THE SCHOOL DAYS OF THADDEUS K
Factory Performance Space, Sligo ★★★☆☆ The new production from Blue Raincoat ought to ring a bell. It begins with one insistent toll, the call for school, which soon meets with another, lighter chime, the sounds becoming musical. The vulnerable figure of Thaddeus K, a small and slight puppet, wakes up each day on a heavy book, trudging to school up unforgivingly steep inclines. If he recalls somebody else, in both name and plight, it's a gentle allusion to the Polish director Tadeusz Kantor, whose seminal 1975 work The Dead Class made school – and history – a living hell. Many artists could relate.
That certainly seems the case for Blue Raincoat, who pursue a similar track to Kantor, using puppetry to evoke the fragility of a young boy relentlessly imprinted with the numbing process of instruction. At school the child exists in a perplexed swirl of recitations, in which teachers laboriously explain the tuiseal ginideach (or genitive case), belabour the triumphs of Cúchulainn and enumerate the heroes of history. The kid finds succour in breaks, where a butterfly briefly alights on his hand, a paper boat becomes an adventurer’s hat, and a red balloon holds the promise of escape.
If the makers are revisiting their own formative years – publicity material makes the context of a national school in the 1970s more explicit than the action – the play's director, Niall Henry, and dramaturge, Jocelyn Clark, seem also to be invoking Blue Raincoat's own education. The ensemble manipulate the puppet with an engrossing reverence, recalling similar stately work in their recent Shackleton. A gallery of chattering teachers seem as relentlessly absurd as the cast of Alice in Wonderland. And the day-in, day-out struggle of Thaddeus, depicted unsparingly, becomes another model of unabashed repetition and sheer endurance. To put it another way, this learning experience feels like a grind.
One consequence for the isolated Thaddeus, voiceless and alone in his class, and imprinted with both our concerns and the cant of his teachers, is that he can never demonstrate much individuality. He is neither abused (in any overt sense) nor rebellious (in any obvious sense), and soon even the tender manipulations of this puppet, under the precise attentions of the ensemble, come to feel like a metaphor for indoctrination. Poor little Thaddeus: everyone pushes him around.

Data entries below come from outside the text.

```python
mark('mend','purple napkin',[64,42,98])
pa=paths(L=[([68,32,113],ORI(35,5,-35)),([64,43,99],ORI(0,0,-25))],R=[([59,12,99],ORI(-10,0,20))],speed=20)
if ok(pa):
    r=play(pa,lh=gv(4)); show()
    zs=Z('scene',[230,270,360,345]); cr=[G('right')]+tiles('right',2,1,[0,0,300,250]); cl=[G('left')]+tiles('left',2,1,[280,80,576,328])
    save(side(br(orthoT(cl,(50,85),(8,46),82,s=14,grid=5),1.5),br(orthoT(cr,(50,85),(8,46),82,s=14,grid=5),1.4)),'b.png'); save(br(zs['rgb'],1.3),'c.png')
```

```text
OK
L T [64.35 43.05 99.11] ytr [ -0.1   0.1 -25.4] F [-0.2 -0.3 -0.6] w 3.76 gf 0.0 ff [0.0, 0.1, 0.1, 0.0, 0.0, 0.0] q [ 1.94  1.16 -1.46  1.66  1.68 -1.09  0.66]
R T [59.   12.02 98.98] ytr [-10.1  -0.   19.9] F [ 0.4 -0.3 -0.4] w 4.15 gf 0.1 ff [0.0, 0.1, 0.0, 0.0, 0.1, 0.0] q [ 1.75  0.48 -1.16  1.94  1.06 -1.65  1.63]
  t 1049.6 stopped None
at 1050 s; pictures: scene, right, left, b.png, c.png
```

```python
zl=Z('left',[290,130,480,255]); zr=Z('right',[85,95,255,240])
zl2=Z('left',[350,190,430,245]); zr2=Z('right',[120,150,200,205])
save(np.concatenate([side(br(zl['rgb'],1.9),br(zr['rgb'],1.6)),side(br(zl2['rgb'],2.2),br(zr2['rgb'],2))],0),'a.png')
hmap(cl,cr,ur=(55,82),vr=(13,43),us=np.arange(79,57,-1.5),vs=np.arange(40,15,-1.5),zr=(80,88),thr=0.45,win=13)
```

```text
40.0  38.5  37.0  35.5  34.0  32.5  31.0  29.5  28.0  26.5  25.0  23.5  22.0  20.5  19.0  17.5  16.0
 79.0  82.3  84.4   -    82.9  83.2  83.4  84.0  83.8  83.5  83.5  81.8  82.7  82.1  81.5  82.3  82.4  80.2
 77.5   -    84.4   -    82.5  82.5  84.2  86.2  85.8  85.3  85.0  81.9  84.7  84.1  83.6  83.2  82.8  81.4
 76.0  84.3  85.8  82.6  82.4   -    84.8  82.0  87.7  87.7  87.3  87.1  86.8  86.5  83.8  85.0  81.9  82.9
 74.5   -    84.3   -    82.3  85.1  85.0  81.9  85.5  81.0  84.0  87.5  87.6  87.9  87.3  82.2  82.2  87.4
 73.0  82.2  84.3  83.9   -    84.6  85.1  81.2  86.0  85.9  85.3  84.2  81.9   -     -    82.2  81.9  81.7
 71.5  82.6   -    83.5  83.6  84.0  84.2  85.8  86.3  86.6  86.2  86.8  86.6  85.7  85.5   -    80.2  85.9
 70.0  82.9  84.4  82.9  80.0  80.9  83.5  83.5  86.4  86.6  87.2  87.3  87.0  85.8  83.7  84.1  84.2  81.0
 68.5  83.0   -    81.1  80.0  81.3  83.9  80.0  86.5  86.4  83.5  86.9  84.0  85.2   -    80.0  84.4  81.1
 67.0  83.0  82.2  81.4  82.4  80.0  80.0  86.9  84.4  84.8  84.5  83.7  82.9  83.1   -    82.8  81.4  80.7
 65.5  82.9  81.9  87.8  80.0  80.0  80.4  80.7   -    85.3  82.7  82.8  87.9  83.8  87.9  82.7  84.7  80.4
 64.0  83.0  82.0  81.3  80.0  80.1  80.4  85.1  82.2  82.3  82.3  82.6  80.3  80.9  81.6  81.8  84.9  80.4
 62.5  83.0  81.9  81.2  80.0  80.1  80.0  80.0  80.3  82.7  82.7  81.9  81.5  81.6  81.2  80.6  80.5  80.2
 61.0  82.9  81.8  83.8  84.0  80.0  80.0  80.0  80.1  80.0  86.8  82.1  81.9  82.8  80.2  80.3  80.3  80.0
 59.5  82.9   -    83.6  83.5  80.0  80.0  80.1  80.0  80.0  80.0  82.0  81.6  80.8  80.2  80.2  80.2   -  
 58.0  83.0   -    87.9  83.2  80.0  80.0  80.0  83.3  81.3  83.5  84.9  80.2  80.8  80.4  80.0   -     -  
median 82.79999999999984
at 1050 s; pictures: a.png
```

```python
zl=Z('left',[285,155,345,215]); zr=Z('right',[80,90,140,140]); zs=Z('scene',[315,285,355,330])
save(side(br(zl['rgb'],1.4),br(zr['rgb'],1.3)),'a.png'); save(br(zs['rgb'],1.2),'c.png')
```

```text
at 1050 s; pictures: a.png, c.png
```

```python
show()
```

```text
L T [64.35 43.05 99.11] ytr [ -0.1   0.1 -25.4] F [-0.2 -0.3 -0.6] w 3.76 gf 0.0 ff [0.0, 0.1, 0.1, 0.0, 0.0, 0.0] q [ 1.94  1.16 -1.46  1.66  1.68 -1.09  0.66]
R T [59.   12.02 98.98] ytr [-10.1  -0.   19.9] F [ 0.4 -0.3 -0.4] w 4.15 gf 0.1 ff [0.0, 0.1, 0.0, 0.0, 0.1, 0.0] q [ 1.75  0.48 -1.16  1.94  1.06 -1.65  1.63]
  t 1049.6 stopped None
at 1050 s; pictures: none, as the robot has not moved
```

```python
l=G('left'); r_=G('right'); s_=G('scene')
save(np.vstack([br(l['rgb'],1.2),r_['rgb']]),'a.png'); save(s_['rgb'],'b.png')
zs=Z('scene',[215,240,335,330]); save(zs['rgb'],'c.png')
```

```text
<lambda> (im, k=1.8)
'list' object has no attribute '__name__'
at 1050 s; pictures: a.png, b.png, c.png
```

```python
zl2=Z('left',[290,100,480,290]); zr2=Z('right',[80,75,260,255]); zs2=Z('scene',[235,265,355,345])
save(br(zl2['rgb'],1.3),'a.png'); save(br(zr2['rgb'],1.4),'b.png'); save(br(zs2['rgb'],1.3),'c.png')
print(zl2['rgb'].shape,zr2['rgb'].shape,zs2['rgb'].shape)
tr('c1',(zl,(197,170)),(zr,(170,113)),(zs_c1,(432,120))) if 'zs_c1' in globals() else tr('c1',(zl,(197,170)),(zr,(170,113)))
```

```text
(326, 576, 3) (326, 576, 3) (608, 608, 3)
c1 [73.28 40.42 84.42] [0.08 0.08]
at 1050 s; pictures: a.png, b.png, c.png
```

That ultimately makes for a very elegant depiction of one very dismal time, where scenes of stultifying repetition (which anyone will recognise) are choreographed with surprising sprightliness. Here the ensemble’s physical discipline makes objects such as a huge wardrobe or a hefty leabhar rolla (or roll book) become suddenly weightless, as though physics had met its match against daydreams, under the swooning strings of Joe Hunt’s sound design.
You admire such skills even while longing for the final bell, ready to leave these days behind even while appreciating all that the company has learnt.